New findings reveal MAEA’s unexpected function in DNA repair and cancer therapy
A University of Alberta research team has uncovered a surprising new role for the MAEA protein, historically associated with red blood cell development and linked to developmental disorders. In a study published in Science Advances, the researchers show that MAEA also helps control DNA repair and cell replication. When MAEA is removed or inhibited, cancer cells become more vulnerable to chemotherapy drugs, suggesting a potential strategy to overcome drug resistance in several cancers.
How the team identified MAEA’s role in chemoresistance
The scientists conducted a broad screen of nearly 900 genes to identify those involved in a cancer cell’s defense against chemotherapy commonly used for colorectal, small-cell lung, and ovarian cancers. Through this screen, MAEA emerged as a key player in the cell’s repair mechanisms. The team then investigated how MAEA’s function impacts treatment outcomes, linking gene activity to a cell’s ability to repair damage caused by chemotherapy.
Collaborative use of cutting-edge tools
To understand the consequences of MAEA dysfunction, the researchers collaborated with biochemist Mark Glover to apply AlphaFold modeling. This AI-based prediction tool helped them visualize how MAEA mutations found in some developmental disorders might affect its newly identified role in DNA repair. The modelling provided a clearer picture of how MAEA helps cells recover from chemotherapy-induced damage and how mutations could influence this process.

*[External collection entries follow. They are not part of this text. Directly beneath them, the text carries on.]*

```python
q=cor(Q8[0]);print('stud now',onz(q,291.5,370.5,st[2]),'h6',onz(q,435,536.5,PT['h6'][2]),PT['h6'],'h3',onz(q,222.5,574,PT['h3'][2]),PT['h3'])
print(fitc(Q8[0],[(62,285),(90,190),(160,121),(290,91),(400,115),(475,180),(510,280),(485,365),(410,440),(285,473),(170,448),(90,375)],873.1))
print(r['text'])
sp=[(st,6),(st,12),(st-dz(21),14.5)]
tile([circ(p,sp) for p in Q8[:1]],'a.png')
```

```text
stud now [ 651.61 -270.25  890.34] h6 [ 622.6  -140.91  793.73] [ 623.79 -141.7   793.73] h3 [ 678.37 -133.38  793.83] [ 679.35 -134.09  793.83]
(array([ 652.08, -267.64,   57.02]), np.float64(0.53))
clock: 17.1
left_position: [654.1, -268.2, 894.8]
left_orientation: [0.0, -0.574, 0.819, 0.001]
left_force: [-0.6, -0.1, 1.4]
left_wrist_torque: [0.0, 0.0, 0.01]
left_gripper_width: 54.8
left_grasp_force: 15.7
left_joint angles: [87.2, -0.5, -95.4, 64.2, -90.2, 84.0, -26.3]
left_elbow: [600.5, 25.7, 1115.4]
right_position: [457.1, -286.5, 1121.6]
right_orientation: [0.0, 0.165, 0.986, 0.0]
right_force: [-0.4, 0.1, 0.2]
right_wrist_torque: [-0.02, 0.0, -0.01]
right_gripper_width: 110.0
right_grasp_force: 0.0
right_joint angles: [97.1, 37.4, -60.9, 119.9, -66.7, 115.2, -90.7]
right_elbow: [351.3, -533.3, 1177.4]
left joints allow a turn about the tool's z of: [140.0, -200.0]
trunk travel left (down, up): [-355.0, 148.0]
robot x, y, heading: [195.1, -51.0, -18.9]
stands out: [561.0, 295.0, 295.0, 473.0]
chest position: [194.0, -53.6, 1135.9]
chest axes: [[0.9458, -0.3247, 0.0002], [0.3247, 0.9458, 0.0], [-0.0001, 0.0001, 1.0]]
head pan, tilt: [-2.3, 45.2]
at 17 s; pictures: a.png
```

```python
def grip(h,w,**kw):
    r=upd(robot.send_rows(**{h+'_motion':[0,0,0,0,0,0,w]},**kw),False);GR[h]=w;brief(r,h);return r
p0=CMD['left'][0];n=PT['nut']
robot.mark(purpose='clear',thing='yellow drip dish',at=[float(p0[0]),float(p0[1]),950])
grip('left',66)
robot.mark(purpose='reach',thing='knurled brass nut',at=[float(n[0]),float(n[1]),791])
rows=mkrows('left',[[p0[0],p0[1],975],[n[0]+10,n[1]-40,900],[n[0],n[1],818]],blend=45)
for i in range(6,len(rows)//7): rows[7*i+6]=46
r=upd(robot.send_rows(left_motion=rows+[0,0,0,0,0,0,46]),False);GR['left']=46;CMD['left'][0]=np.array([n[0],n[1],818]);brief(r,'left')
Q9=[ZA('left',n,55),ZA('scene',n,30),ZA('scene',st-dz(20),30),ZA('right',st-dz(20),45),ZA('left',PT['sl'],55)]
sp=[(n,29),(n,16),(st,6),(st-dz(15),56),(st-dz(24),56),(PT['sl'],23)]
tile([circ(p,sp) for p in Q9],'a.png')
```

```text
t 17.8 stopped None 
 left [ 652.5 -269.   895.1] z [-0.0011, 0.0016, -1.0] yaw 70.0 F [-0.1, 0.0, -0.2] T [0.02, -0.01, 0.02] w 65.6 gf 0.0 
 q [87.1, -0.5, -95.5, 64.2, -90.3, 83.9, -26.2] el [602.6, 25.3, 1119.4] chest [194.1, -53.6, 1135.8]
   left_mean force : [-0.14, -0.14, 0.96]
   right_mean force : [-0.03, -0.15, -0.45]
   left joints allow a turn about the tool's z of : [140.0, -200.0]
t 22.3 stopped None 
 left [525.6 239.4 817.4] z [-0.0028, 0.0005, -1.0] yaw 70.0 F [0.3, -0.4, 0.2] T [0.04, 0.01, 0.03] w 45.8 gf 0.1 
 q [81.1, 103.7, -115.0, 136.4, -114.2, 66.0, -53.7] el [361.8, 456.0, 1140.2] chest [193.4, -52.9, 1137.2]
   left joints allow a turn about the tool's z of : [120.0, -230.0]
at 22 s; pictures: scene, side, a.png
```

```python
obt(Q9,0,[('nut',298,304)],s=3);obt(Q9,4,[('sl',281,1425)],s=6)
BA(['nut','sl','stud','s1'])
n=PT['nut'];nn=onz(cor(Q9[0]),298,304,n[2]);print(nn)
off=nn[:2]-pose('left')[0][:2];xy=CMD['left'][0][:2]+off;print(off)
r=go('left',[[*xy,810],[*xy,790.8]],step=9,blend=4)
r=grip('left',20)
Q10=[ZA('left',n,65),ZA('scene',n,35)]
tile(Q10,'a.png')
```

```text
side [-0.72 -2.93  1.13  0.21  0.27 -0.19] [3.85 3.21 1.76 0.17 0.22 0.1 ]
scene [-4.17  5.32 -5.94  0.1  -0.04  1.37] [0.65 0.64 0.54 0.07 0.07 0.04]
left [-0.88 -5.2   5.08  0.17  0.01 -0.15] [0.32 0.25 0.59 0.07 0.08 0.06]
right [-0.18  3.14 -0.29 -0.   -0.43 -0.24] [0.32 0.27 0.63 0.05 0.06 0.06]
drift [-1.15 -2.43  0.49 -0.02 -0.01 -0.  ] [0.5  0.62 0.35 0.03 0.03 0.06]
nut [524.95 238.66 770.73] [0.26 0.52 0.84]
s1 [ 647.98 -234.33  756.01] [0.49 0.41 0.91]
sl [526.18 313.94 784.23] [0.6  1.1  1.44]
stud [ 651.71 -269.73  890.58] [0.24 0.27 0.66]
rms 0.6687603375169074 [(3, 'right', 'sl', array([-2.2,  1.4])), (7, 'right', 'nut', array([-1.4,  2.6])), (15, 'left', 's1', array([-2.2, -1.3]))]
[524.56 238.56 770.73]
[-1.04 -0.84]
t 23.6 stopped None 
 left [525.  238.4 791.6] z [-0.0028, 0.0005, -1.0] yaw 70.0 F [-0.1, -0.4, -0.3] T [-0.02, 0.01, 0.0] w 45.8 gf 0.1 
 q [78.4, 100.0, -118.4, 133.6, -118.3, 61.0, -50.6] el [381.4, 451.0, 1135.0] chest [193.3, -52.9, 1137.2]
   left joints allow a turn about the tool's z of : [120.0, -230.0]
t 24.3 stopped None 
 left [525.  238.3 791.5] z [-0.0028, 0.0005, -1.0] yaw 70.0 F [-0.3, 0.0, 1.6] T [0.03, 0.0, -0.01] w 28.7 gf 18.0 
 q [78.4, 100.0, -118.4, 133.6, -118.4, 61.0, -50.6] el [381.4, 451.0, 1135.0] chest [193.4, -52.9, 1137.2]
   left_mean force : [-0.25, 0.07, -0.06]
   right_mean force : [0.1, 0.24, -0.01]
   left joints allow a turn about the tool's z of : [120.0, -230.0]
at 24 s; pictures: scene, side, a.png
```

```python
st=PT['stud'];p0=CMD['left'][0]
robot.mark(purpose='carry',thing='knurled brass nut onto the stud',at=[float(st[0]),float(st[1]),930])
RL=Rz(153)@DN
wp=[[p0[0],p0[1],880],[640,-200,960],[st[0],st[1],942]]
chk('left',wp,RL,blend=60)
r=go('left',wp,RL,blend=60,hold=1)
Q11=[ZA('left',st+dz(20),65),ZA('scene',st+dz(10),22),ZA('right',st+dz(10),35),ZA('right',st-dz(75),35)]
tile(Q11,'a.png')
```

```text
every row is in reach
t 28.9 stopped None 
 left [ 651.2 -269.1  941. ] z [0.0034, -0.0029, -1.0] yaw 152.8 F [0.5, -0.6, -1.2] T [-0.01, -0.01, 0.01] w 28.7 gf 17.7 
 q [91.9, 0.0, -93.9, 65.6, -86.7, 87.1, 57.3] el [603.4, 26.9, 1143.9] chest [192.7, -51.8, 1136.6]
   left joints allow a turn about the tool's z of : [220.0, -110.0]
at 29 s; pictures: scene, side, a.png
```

Mapping compensatory pathways in cancer cells
Understanding where MAEA fits in required identifying alternative pathways cancer cells may use when MAEA is not working properly. In collaboration with Université Laval, the team pinpointed compensatory mechanisms that cancer cells deploy. The idea is to develop combination treatments that simultaneously block MAEA-dependent repair and these backup pathways, thereby enhancing chemotherapy efficacy and reducing resistance.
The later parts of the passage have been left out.